The White House will host a meeting about online extremism with an array of tech and internet companies this week after a mass shooting in El Paso, Texas, was linked to an anti-immigrant manifesto posted to a fringe social networking platform.
Friday’s meeting will come days after President Trump blamed the shooting in part on the issue of online radicalization. The suspected 21-year-old shooter in El Paso allegedly posted a racist screed to 8chan shortly before killing 22 people and injuring dozens more last Saturday.
{mosads}”The White House has invited internet and technology companies for a discussion on violent extremism online,” White House spokesman Judd Deere said in a statement.
“The staff-led meeting will take place Friday and include senior administration officials along with representatives of a range of companies,” he said, declining to offer more information on who has been invited.
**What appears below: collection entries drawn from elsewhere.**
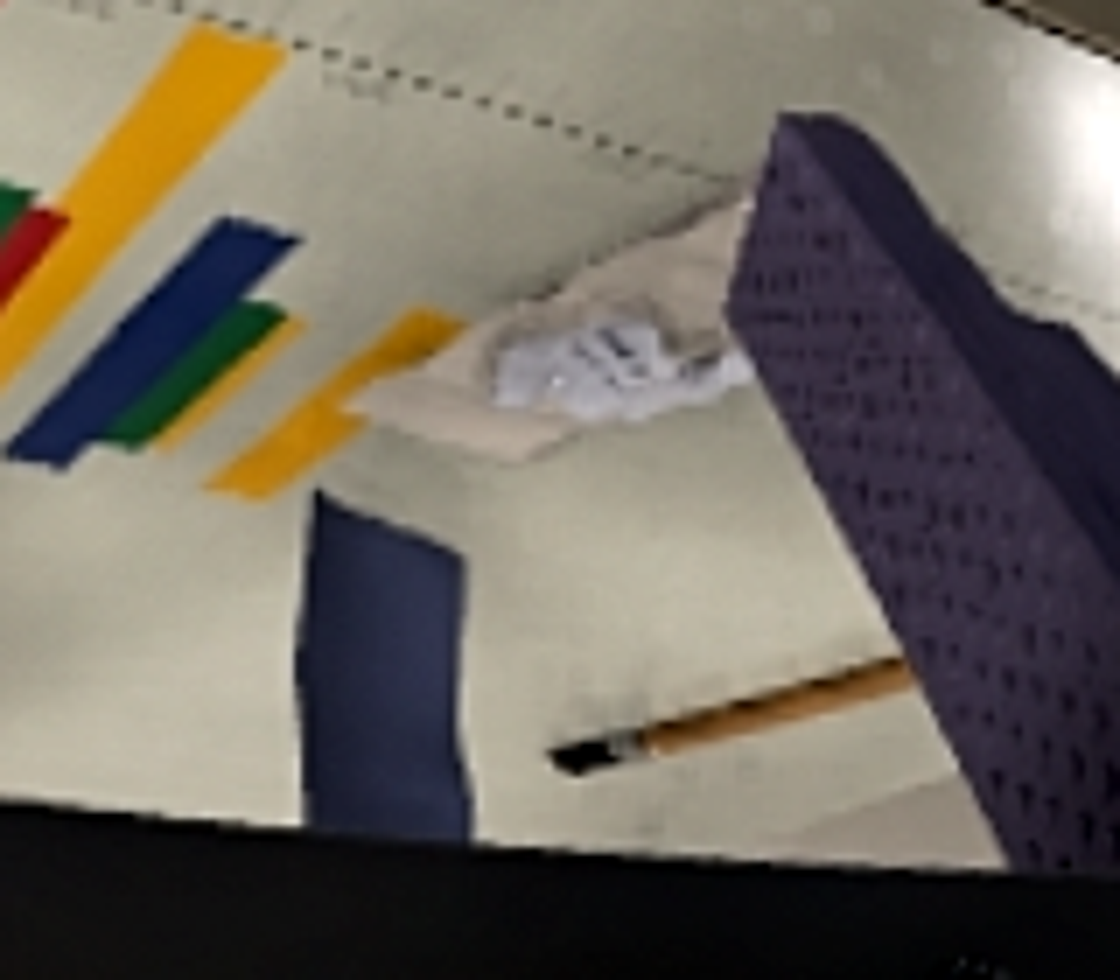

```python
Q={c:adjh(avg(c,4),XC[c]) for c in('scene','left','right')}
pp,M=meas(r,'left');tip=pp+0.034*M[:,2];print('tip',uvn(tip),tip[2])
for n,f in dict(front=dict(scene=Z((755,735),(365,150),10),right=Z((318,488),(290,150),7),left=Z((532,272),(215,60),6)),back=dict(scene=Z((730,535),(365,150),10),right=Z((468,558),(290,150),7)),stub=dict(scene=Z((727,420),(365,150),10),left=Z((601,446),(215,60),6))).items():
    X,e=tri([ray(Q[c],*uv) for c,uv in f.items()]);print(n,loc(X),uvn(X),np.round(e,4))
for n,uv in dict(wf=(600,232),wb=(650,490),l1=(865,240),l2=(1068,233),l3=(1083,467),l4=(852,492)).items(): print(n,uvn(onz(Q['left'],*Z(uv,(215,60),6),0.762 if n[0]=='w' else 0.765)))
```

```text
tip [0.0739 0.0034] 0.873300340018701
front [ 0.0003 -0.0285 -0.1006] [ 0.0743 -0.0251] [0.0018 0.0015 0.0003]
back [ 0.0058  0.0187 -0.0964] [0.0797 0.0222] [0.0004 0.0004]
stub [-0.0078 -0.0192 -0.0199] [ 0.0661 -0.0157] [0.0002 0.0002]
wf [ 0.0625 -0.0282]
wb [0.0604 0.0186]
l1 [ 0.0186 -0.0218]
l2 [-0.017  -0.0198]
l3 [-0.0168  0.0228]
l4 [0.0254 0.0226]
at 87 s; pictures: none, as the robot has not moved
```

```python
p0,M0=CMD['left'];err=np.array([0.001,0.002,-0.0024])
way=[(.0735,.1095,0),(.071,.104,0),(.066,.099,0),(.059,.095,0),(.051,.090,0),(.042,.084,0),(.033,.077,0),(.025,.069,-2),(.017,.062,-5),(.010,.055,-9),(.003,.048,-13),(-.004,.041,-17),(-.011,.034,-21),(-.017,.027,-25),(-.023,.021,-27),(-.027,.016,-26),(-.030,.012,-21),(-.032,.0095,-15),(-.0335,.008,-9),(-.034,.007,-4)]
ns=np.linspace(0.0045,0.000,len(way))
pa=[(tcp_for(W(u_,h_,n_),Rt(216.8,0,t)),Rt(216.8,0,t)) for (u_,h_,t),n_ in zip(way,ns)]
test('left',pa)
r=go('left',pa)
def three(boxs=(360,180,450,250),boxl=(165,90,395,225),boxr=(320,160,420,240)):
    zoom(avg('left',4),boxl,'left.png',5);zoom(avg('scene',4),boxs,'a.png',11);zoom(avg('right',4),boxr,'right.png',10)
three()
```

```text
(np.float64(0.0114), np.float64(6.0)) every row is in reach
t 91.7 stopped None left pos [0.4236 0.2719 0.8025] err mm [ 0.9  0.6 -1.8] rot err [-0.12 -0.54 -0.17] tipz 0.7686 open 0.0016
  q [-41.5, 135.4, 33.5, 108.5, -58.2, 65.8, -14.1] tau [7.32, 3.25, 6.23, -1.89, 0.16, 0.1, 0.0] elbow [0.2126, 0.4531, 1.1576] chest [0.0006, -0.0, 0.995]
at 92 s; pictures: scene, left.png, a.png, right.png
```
Trump said on Monday that he ordered the Department of Justice to work closely with social media companies to identify potential mass shooters based on their online footprints. The DOJ did not immediately respond to The Hill’s request for comment on whether it would send an official to the meeting.
“The shooter in El Paso posted a manifesto online consumed by racist hate,” Trump said. “We must recognize that the internet has provided a dangerous avenue to radicalize disturbed minds and perform demented acts.”
“We must shine light on the dark recesses of the internet and stop mass murders before they start,” he added. “The perils of the internet and social media cannot be ignored and they will not be ignored.”
The White House meeting is expected to focus on violence rather than hate speech.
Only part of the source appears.